Content Marketing Pro to Associations: It’s Time to Get Strategic
Associations have embraced the business of content marketing, but there have been growing pains along the way. According to content marketing expert Joe Pulizzi, speaking at ASAE’s 2014 Marketing, Membership, and Communications Conference, it’s because they aren’t being strategic enough.
Nonprofit organizations are all in on content marketing. A recent study by the Content Marketing Institute proved that. But are they going about it the right way?
CMI founder Joe Pulizzi, author of Epic Content Marketing, would argue that they have some work to do, and his organization’s study backs him up: Only 26 percent of the nonprofits surveyed rated themselves as effective content marketers.
So what seems to be the problem?
“We’re all creating all of this content—you’re on Facebook, you’re on Twitter, you’re doing blogs, you’ve got your print magazine and print newsletters—but we don’t have any type of strategic vision for why we’re doing it,” Pulizzi said Wednesday in the closing general session at ASAE’s 2014 Marketing, Membership, and Communications Conference.
When he asked how many attendees have a documented content marketing strategy at their organization, only a handful of arms went up.
“That right there is the problem,” he said. “Before you start any initiative or look at your current initiatives, you’ve got to ask yourself why you’re doing it, and develop a strategy for how you’re going to accomplish that goal.”
Pulizzi gave three tips for developing a content marketing strategy.
Ask yourself “why?” Associations do content marketing for three reasons, according to Pulizzi: to drive sales, to save on costs, and to create happier customers and attract more members (in his shorthand: sales, savings, sunshine). But the “why?” question goes beyond that. Associations have to know why they are in every content-distribution channel that they’re in, from Facebook to Twitter to their magazine.

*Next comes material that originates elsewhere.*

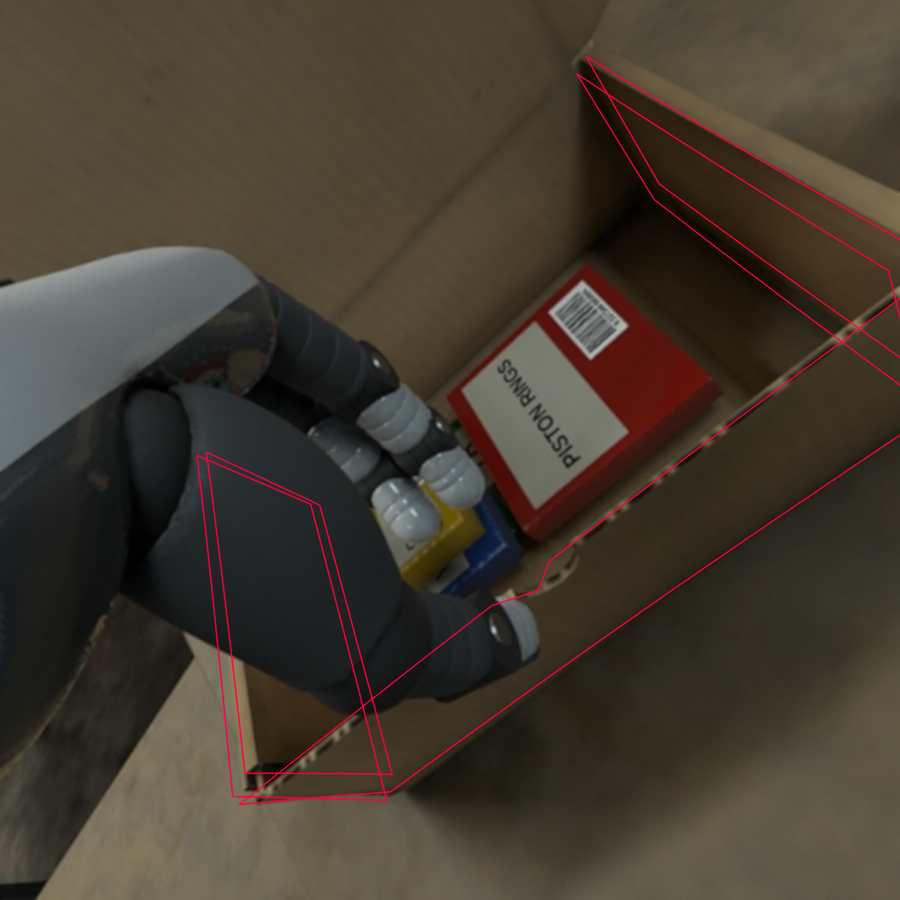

“On a scratch piece of paper, list every channel that you’re in, and then try to answer that question,” he said. “You might not know, and that’s OK, but … you might end up saying, ‘Oh, we don’t need to be in that [channel] anymore, so let’s put our focus elsewhere.”
Create a mission statement. Content marketers are in the publishing business, said Pulizzi. But what associations haven’t done—something publishers typically do early on—is create a mission statement for their content. The statement helps identify who the target audience is and what you’re trying to help them accomplish.
Pulizzi’s advice? Be specific. “As associations, we tend to go broad with our content because we have members in all different parts of the business, but as soon as you take that broad statement to your content marketing mission statement you’re going to become irrelevant—there’s just too many choices today,” he said. “You might end up having one or three or five mission statements, depending on the channel, but that’s all right. You have to start, and you have to identify that key audience that you’re targeting.”
Know where to build audience. “If there’s a holy grail metric to content marketing, it’s creating opt-in subscribers. You’re building an opt-in audience just like if you were a publisher in a media company,” said Pulizzi. The number of people who choose to receive your content directly from you holds greater meaning than, say, Facebook likes or Twitter followers. “At the end of the day, you don’t own those lists, Facebook owns them, and we’re giving them way too much power,” he said.
“We can’t go any further with the conversation if we don’t understand these things,” Pulizzi said. “You can figure it out, but it all starts by being more strategic around content marketing.”